Но тем не менее достоинства это ему не добавляло. «Он просто не сдержал слова и не выполнил условия нашей договоренности! — раздраженно думала Поля, поднимаясь с ним под руку на второй этаж в банкетный зал. — А я-то, дура, тоже хороша! Купилась на «российского друга», пожалела «бедного, одинокого иностранца»!»

Кстати, роль восторженного иностранца Стеффери играл отменно. Она холодно отметила, с каким показным восхищением рассматривает он двухметровые фигуры медведей и деревянные скульптуры российских государей. «А ведь был уже внутри! Явно был!» Поля все это уже видела, и не раз, поэтому ее не поражали ни огромная телега с яствами посреди зала, ни охотничьи трофеи на стенах. Она просто поднималась по лестнице, глядя прямо перед собой. И никак не отреагировала, когда кто-то из толпы, следующей сзади, сдержанно шепнул:

— Холодная, как ледышка, и какая-то суровая… Не поймешь штатовских мужиков! Что он такого в ней нашел? Своих, что ли, баб не хватает?

Стеффери не понимал по-русски, поэтому продолжал улыбаться. Впрочем, Поля совсем не была уверена в том, что он возмутился бы, уловив смысл сказанного. Это не вписывалось в сценарий и не играло на имидж…

Банкетный зал, рассчитанный на человек тридцать-сорок, был выдержан в более светлых тонах, чем нижнее помещение. Хотя в остальном все здесь было точно таким. И старинная печь с открытым огнем, и стены, выложенные массивными круглыми бревнами, и стулья с резными спинками, и светлые, нарочито простенькие занавески на окнах. Вдоль стен стояли берестяные туески и глиняные горшки, а над ними висели головы оленей и чучела глухарей. С лестничных перил небрежно свешивалась роскошная волчья шкура. Поля вспомнила, что они с Борей обычно ужинали за дальним столиком у окна, и даже вздрогнула, когда молодой человек в безупречном смокинге, видимо, распорядитель церемонии, предложил им со Стеффери присесть за тот же стол.

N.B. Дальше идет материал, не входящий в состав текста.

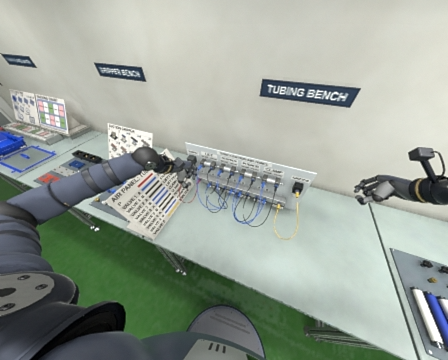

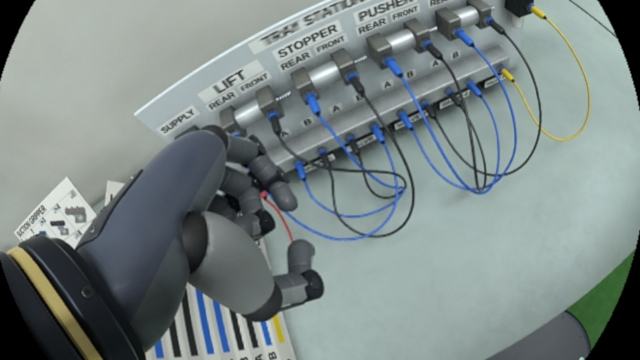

Впрочем, дело было уже не в деталях. Она согласилась прийти сюда, значит, должна была подчиниться правилам игры. Поля, сохраняя спокойное выражение лица, заняла место рядом с Алеком, выпила первый бокал шампанского, поддержав абсолютно безразличный ей тост. Потом второй бокал, потом третий…

Стеффери сидел так близко, что коленом касался ее бедра. А может быть, он делал это намеренно? Во всяком случае, возможности отстраниться у нее не было. Приглашенные на банкет рассматривали ее с искренним интересом. Исключение составляли, пожалуй, лишь несколько отечественных мэтров, достаточно высоко ценящие себя, чтобы любопытствовать по поводу безвестной спутницы голливудской звезды. Она чувствовала ногой его сильное твердое колено и не испытывала ничего, кроме досады. И в самом деле, никто не тянул ее за руку, никто не принуждал соглашаться на роль куклы-статистки.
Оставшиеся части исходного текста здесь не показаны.